第75話:心を入れ替えたのかしら?
「アイリ殿下の神的な美しさに、頬を赤らめない男など男ではないよ。とはいえ、ファラオは全く興味がないようだったね。あいつ、もしかして男ではないのか?」
「ファラオ様は、れっきとした男性ですわ。それだけ私の事を、大切にして下さっているのです。まさか他国の王族に、あんなにもはっきりと言って下さるだなんて…私、昨日の自分が恥ずかしくなりましたわ。
ファラオ様が嫌がっておられるのに、お兄様やアレック様、セシル様とダンスを踊ってしまって。そりゃファラオ様が怒るのも、無理はないですね。それなのに、ファラオ様に不満を抱いたりして。

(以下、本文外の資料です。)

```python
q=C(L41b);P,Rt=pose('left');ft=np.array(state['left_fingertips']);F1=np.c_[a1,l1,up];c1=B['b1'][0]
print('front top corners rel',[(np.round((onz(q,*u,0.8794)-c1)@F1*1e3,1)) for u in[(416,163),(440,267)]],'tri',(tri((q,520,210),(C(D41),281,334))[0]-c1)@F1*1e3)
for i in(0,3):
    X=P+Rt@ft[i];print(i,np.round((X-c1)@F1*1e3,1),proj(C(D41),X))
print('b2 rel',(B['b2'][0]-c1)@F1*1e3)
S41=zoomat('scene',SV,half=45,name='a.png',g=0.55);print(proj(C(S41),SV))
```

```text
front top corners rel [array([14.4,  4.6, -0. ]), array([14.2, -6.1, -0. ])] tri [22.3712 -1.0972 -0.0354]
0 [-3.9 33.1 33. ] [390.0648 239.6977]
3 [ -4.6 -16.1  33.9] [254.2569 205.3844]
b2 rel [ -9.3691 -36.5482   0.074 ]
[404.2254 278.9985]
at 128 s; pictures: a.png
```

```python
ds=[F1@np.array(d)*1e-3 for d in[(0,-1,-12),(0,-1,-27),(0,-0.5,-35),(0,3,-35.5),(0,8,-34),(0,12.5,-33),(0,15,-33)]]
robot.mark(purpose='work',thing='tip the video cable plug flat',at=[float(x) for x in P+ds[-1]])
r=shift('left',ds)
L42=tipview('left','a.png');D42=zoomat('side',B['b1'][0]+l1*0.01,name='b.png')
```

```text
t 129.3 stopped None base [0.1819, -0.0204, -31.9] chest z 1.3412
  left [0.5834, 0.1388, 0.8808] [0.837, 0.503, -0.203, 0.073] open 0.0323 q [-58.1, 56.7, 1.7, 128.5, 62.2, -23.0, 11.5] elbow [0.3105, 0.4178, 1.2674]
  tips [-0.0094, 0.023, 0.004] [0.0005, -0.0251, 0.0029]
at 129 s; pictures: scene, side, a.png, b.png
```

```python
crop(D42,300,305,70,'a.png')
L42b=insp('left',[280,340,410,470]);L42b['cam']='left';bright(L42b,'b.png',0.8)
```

本当に私、恥ずかしくてたまらないのです。これからはファラオ様の気持ちを一番に考えて、生きていきますわ」
「ファラオは、極端に嫉妬深いだけだよ。そんなファラオに付き合う必要はない。それにソフィーナだって、アラン殿下になびかなかったしな。男の俺から見ても、アラン殿下は相当カッコいいぞ。そこいらの令嬢たちがいたら、猛獣の様に群がられるくらいに」
「お兄様、令嬢を猛獣扱いするのはお止め下さい。私はお兄様と違って、顔で人を好きになったりはしませんので」
「誰が顔で好きになるだ!普通美しい方を見たら、自分の意思とは関係なく顔が赤くなるものだ。今日のソフィーナ、ちょっととげがあるぞ」
無意識に赤くなるか…そんなものなのかしら?
「そうなのですね。それは失礼いたしました。とにかく向こうも貿易について前向きの様ですし、こちらも全力でおもてなしをしましょう。とはいえ、油断は禁物ですが」
あれほど空気を読まずに、ファラオ様にアピールしていたのだ。そう簡単に切り替えたとは思えない。何か企んでいるに違いないわ。
そう思っていたのだが…
「ソフィーナ様、この街はどこもとても衛生的ですね。きちんと道路も整備されております。こんなに大きな街なのに」
街にやって来たアイリ殿下は、なぜか私にベッタリだ。ファラオ様には見向きもせずに、私にだけ話しかける。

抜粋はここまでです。